[arin-ppml] IPv6 Non-connected networks
Leo Bicknell
bicknell at ufp.org
Mon Mar 22 14:30:36 EDT 2010
In a message written on Mon, Mar 22, 2010 at 10:12:35AM -0400, Michael Richardson wrote:
> It's not one ISP that customer with $$$$ has to convince, but *all* of
> them. A customer with that much money can certainly afford to buy
> globablly routable /48, or a /32 or something.
It's not that a smart, well run company can afford the cost up
front; they can and will do the right thing.
Rather, the worry is the company that goes down a ULA path when
they should not out of ignorance or poor planning. Then, 5, or 10
years on when they realize the mistake look at the cost of renumbering
and compare it to the cost of buying off their ISP's. Forced to
spend a few million dollars on renumbering over six months, or to
pay an extra $10k/month to their ISP to route the prefix, they may
well choose the latter.
Already communities of interest are choosing the same ISP for greater
SLA's.
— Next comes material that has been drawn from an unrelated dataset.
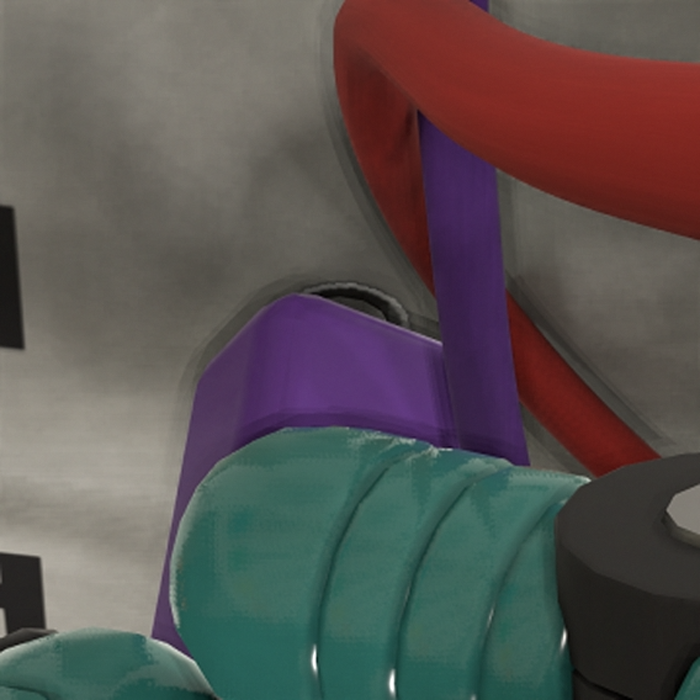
They may not need it routed to the global Internet, but
rather you see ISP's routing these only internal to their network
and their customers. In essence, the ULA boundry becomes the ISP,
rather than the Enterprise. It's an interesting situation, because
it doesn't hurt the "global" routing table, but it does put much
the same pressure on the ISP's backbone devices.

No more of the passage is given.